Friday, 1 December 2017

Talking Metaphors

There was an interesting programme on metaphors on Radio 4 the other day, A Picture Held Us Captivehere's the link. In it, one Zia Haider Rahman examines the power of metaphor and its widespread abuse in the public sphere. Richard Dawkins, a prime offender, is in the frame from the get-go, and I was reminded of Marilynne Robinson's comment that 'Finding selfishness in a gene is an act of mind that rather resembles finding wrath in thunder' (and the Australian philosopher David Stove's 'Genes can be no more selfish than they can be (say) supercilious, or stupid'). But the 'selfish gene' metaphor trundles on, crushing all in its path, along with the clutch of biblically-inspired metaphors of the genome as the Book of Life, Code of Codes, etc.
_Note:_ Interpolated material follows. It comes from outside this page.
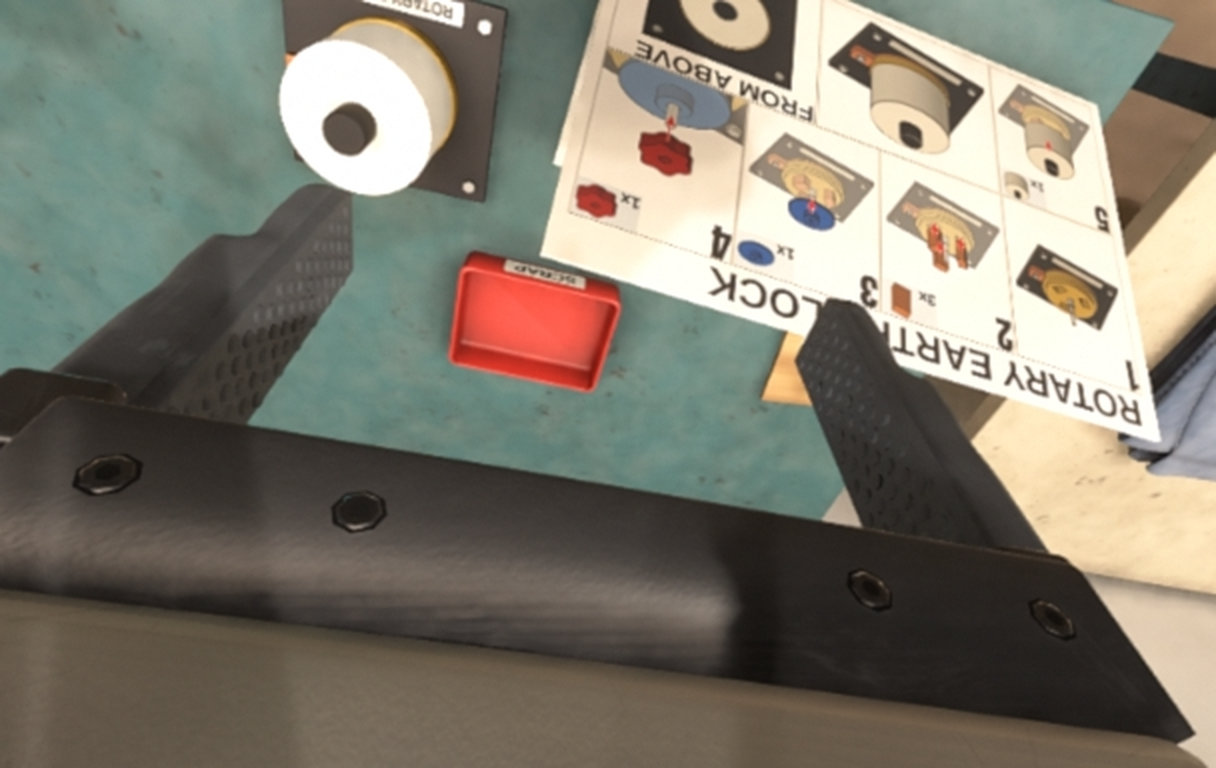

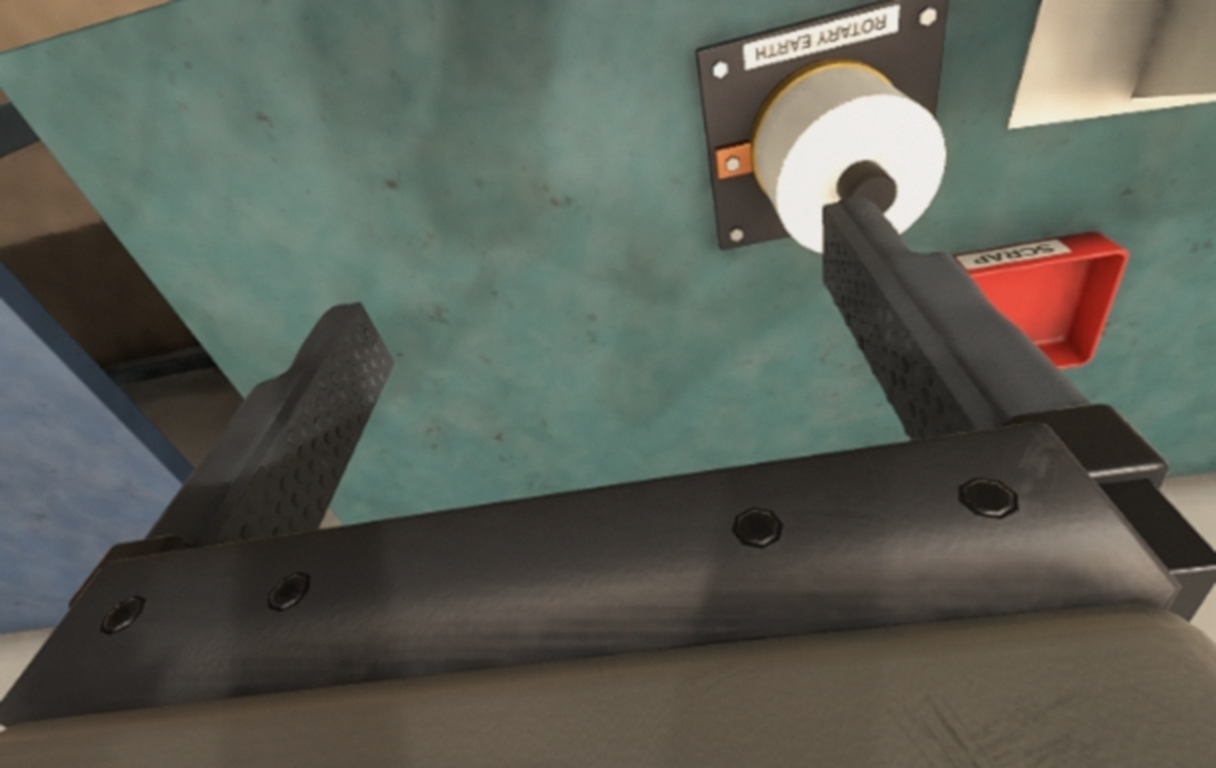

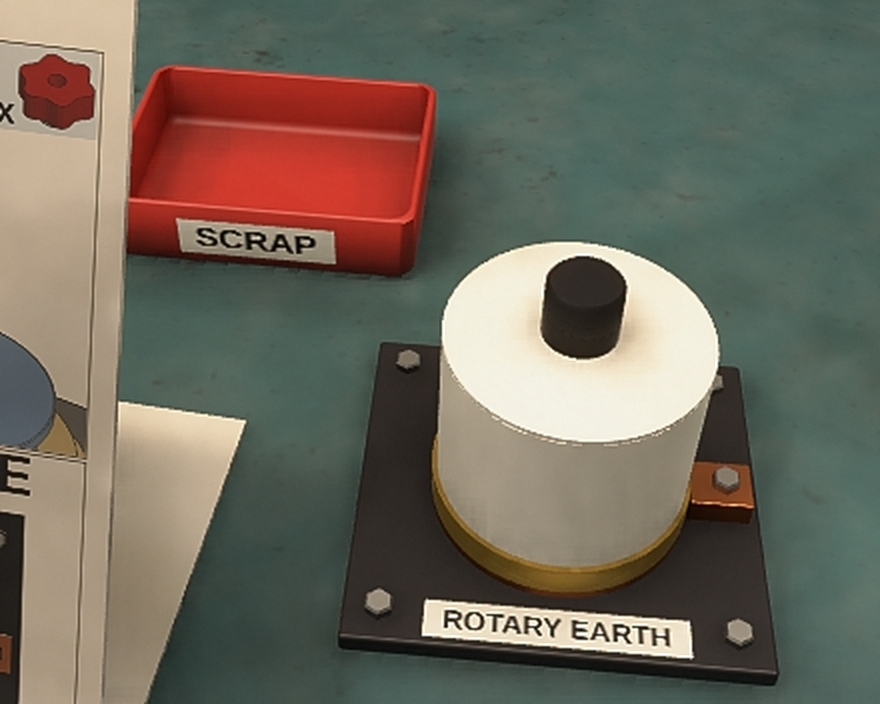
Metaphorical language like this is, as more than one contributor points out, massively reductionist, closing down other, more complex and nuanced ways of looking at things. Which is probably the intention.
 Of course, there might be a big question that's being skirted here: Is it actually possible to sustain any discourse for long, or to describe any reality, without resorting to metaphor?


  1. It's about finding the right, fair and just metaphor to suit the case surely? That's getting close to a definition for good poetry. 'Selfish' genes is just wrong.

  2. It is indeed - and there's a particular danger in science metaphors as they tend to be taken for definitive descriptions of the way things actually are. Which of course they actually aren't.